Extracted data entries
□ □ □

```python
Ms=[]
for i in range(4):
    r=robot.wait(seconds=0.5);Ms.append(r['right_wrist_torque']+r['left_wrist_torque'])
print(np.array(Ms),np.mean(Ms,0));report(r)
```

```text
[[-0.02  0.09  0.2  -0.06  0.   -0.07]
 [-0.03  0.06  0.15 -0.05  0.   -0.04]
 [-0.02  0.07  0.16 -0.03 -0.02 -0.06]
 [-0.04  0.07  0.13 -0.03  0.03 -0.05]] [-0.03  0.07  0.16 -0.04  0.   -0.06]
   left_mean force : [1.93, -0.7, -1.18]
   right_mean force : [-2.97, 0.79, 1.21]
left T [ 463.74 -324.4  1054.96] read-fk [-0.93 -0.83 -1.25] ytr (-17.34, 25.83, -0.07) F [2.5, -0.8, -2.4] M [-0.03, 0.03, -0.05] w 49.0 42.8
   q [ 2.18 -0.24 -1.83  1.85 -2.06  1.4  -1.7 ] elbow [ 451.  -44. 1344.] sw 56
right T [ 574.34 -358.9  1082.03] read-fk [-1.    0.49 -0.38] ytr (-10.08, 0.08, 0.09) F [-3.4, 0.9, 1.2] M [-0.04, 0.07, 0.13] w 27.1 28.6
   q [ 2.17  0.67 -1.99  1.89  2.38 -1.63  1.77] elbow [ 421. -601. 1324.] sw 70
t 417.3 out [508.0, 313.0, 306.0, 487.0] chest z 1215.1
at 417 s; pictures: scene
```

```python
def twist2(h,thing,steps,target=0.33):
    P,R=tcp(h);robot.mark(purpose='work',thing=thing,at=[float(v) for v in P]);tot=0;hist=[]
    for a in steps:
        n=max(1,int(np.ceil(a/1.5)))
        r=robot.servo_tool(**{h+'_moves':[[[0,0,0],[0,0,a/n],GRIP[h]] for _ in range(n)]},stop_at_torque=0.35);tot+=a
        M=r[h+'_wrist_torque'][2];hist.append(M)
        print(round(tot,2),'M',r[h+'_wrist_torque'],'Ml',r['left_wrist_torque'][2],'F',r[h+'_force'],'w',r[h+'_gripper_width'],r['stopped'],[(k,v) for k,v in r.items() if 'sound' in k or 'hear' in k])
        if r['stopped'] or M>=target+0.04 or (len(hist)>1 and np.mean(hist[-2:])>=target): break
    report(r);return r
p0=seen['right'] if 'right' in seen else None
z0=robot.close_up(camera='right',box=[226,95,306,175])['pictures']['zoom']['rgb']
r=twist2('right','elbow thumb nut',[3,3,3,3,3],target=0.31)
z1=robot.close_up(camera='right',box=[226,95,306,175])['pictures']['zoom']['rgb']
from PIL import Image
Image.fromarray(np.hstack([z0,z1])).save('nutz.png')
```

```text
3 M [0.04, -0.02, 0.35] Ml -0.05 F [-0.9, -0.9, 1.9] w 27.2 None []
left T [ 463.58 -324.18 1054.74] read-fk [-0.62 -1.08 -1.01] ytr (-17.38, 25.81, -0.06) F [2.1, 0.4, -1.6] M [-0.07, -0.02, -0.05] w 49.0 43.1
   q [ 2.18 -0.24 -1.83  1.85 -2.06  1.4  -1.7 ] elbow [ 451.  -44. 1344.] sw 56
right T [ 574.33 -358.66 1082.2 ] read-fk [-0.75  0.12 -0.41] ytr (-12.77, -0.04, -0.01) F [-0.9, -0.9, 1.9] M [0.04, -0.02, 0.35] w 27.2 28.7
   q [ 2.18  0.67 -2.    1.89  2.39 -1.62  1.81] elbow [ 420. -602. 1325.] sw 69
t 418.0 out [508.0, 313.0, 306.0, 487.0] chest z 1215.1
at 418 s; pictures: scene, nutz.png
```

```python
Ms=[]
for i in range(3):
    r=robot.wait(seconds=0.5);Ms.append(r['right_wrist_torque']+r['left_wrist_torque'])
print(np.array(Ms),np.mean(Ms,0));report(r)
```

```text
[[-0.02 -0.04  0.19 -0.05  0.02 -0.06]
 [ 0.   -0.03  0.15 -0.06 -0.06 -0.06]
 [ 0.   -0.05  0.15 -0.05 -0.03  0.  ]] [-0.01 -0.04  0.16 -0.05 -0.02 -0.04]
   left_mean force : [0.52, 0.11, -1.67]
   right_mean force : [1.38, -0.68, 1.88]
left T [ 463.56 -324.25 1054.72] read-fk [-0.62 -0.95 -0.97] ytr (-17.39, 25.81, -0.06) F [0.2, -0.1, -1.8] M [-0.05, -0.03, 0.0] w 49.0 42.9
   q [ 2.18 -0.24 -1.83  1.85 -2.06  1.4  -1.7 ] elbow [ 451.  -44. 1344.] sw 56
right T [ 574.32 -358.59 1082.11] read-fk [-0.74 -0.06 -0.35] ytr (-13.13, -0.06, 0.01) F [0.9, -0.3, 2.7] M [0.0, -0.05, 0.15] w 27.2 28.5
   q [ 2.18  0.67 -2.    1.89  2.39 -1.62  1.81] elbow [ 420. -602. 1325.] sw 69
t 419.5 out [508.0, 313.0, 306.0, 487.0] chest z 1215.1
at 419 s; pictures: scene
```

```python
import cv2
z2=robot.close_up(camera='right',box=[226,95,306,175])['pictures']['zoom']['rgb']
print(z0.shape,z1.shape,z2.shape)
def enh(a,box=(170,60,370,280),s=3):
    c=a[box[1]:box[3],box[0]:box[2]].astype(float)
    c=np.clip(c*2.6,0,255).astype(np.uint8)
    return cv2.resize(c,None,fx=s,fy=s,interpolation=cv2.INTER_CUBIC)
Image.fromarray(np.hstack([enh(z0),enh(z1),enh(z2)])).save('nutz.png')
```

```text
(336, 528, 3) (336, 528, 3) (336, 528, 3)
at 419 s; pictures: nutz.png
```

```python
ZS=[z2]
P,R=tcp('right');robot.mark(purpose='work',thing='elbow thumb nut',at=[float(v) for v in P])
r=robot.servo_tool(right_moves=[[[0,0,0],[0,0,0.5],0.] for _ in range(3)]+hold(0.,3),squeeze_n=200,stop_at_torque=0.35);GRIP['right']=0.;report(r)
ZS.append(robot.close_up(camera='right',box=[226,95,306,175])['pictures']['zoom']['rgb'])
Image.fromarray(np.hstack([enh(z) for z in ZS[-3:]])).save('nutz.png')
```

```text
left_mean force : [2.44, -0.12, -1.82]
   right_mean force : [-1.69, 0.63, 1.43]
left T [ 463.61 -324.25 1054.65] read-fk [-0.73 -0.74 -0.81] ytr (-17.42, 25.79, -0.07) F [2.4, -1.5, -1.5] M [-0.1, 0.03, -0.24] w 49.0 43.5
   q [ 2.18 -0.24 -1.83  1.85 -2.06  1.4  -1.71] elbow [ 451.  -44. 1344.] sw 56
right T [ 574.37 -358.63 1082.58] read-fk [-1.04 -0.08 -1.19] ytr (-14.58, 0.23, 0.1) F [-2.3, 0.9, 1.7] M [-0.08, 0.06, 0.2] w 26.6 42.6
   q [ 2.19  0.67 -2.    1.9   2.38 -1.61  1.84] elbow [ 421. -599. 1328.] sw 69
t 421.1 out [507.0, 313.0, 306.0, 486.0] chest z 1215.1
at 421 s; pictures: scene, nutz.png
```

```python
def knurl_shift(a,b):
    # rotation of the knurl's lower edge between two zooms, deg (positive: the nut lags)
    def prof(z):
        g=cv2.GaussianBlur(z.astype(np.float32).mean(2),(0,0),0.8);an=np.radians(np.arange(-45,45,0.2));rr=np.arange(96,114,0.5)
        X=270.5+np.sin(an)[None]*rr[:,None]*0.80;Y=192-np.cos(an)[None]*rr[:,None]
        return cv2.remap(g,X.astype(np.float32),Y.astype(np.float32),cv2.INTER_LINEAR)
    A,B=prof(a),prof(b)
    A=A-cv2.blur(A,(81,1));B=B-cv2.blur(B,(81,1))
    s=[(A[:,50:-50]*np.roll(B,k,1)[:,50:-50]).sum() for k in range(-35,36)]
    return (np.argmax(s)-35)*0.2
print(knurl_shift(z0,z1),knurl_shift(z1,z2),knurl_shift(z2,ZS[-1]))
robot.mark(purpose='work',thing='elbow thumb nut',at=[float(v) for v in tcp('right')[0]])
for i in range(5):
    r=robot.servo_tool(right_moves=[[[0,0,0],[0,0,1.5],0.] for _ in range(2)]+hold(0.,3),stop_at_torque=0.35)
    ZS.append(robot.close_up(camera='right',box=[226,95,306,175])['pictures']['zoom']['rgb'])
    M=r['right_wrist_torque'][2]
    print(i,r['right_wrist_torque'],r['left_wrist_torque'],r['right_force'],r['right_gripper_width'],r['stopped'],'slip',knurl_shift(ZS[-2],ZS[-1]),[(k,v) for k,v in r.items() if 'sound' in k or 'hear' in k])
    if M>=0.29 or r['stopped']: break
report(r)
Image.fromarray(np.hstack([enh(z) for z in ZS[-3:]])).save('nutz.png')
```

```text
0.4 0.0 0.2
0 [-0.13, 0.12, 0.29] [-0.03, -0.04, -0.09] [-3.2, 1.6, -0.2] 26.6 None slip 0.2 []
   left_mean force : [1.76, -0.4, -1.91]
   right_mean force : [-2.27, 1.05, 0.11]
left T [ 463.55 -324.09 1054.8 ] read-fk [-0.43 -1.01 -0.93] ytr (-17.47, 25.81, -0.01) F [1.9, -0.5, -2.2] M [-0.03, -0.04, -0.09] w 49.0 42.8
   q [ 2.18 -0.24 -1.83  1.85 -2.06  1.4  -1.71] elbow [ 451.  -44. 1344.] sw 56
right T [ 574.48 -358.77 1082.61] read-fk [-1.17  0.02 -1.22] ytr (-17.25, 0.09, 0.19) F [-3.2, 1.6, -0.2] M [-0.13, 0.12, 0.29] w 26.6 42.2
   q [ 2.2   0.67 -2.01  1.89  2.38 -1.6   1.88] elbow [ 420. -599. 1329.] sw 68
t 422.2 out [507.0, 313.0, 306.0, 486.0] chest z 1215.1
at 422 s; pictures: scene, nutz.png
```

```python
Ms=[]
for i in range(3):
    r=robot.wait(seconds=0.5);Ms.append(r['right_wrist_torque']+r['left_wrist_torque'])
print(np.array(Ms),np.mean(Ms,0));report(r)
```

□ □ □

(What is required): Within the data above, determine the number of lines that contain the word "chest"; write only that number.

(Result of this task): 5